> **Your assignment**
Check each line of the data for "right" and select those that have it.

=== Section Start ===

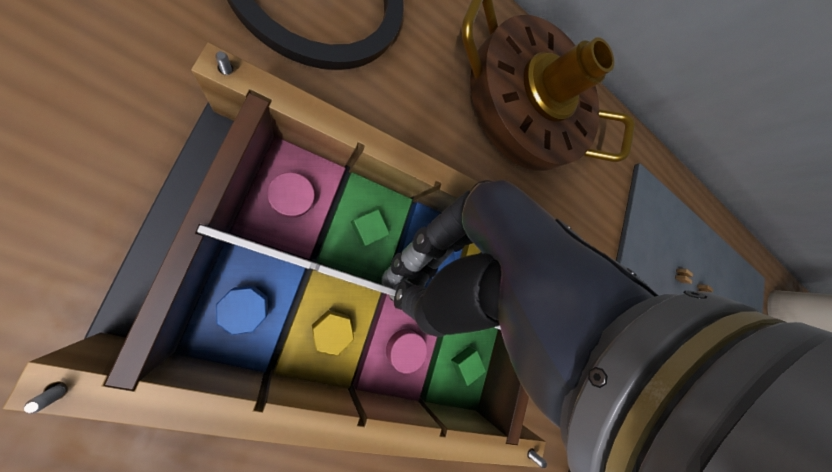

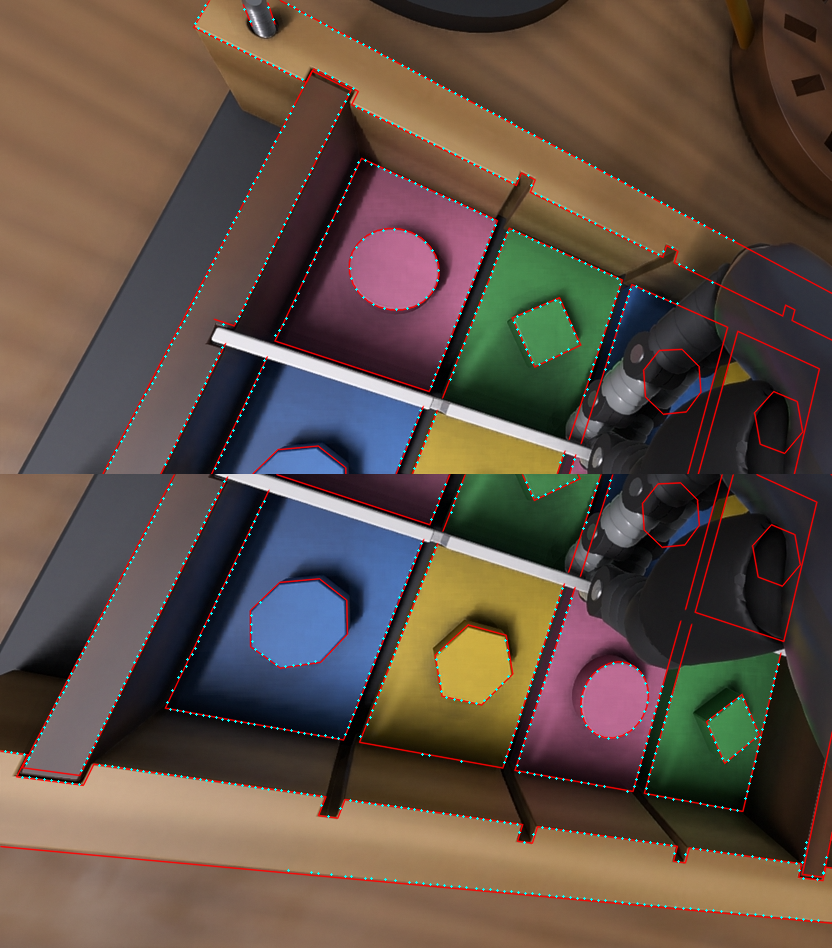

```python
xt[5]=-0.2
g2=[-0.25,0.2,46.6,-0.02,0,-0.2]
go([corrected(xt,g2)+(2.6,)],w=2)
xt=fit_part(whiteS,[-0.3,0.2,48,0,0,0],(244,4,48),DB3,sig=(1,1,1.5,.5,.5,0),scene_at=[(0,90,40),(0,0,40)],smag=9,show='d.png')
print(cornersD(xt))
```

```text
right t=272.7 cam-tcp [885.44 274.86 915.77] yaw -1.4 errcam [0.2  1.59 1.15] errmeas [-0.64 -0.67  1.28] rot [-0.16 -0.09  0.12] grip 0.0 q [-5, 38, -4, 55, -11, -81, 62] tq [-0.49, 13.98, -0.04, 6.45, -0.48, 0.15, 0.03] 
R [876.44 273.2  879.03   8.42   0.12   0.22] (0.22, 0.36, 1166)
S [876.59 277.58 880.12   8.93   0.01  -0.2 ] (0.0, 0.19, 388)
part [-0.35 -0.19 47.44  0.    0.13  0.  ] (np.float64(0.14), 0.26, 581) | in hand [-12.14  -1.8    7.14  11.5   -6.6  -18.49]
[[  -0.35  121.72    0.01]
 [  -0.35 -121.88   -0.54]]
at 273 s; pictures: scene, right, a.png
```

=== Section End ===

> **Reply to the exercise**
right t=272.7 cam-tcp [885.44 274.86 915.77] yaw -1.4 errcam [0.2  1.59 1.15] errmeas [-0.64 -0.67  1.28] rot [-0.16 -0.09  0.12] grip 0.0 q [-5, 38, -4, 55, -11, -81, 62] tq [-0.49, 13.98, -0.04, 6.45, -0.48, 0.15, 0.03] 
at 273 s; pictures: scene, right, a.png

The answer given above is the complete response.